Utilising a power contained in section 53(2) of the Act (which also applies to environmental information by virtue of Regulation 18(6) of the Regulations), Dominic Grieve QC essentially vetoed the release of the information. The section provides that:
A decision notice or enforcement notice to which this section applies shall cease to have effect if, not later than the twentieth working day following the effective date, the accountable person in relation to that authority gives the Commissioner a certificate signed by him stating that he has on reasonable grounds formed the opinion that, in respect of the request or requests concerned, there was no failure falling within subsection (1)(b).

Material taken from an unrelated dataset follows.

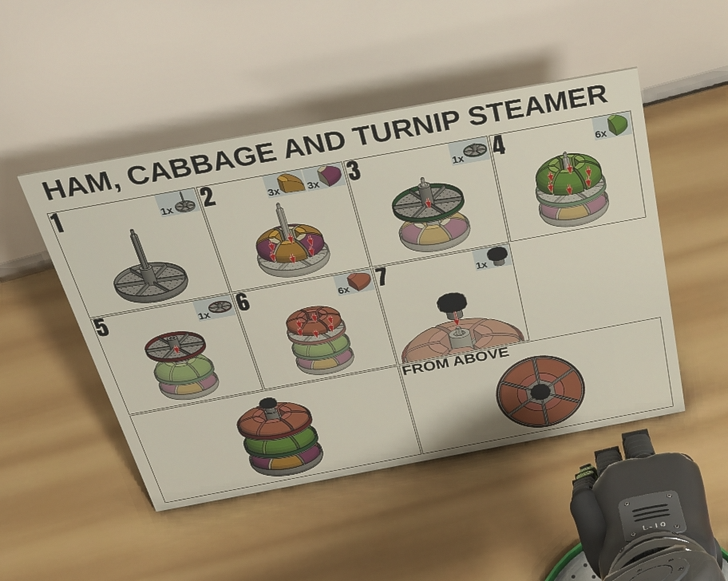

The effect of that provision is that if the “accountable person” (in this case the Attorney General) has reasonable grounds for disagreeing with the decision of the Information Commissioner or Tribunal that certain information should be released, he or she can prevent the decision from being put into effect.

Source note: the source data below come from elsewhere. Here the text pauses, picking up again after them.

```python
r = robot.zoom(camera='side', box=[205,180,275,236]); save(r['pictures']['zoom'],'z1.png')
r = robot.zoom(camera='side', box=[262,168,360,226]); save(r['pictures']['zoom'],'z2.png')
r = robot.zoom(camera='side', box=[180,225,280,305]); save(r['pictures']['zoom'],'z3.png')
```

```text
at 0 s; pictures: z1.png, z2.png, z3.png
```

Section 53(6) provides that the accountable person is to provide reasons for the decision. The Attorney General’s Statement of Reasons can be found here. In summary, he concludes that whether or not the Upper Tribunal was right about the scope of the “Education Convention”, it was wrong that the correspondence did not constitute preparation for Kingship, in that Prince Charles was essentially practicing the skills employed by the Monarch under the Tripartite Convention. This underpinned a very strong interest in withholding the information, with the Attorney General observing that “[i]f such correspondence is to take place at all, it must be under conditions of confidentiality”. He also gave greater weight than did the Tribunal to the risk that disclosure of the correspondence could undermine the official neutrality of Prince Charles, and thereby undermine his future position as Sovereign.
Whether the Attorney General or the Upper Tribunal struck the right balance is a question that will undoubtedly be the subject of much debate. What I find interesting is that, with so much reasoning and argument canvassed at such great length, there is arguably one aspect underpinning much of the debate which has not been directly addressed: that being that the Prince of Wales has been in his role for many decades, and he might well be in that role for many years to come, even as his mother will inevitably become less able to assume all the burdens of the sovereign. In such circumstances, one might take the view that it is understandable that he should take it upon himself to engage with government in a way that is conventionally the preserve of the monarch.

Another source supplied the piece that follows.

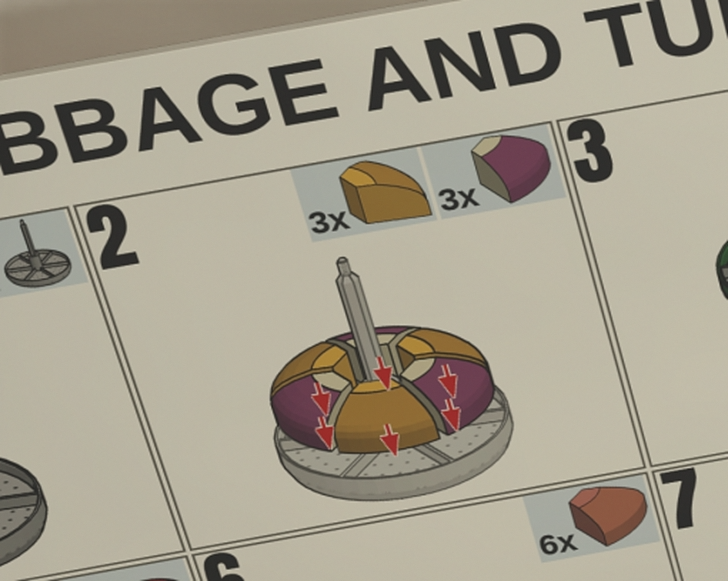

The exercise of the “veto power” under section 53(2) by the Attorney General has been lambasted by republican groups. However, it should also not be overlooked that the very existence of this power in the Act is cause for controversy and debate. When the Act was first introduced, it received significant criticism due to the number of absolute and qualified exemptions, with some commentators viewing the presumptive right to information as being subject to death by a thousand cuts. Section 53(2) acts as an executive guillotine.
In any event, this intriguing story is not over. As well as responding to the Attorney General’s decision with a blistering editorial, the Guardian has indicated that it may seek to have the decision judicially reviewed in the High Court; the judiciary may yet have the last word.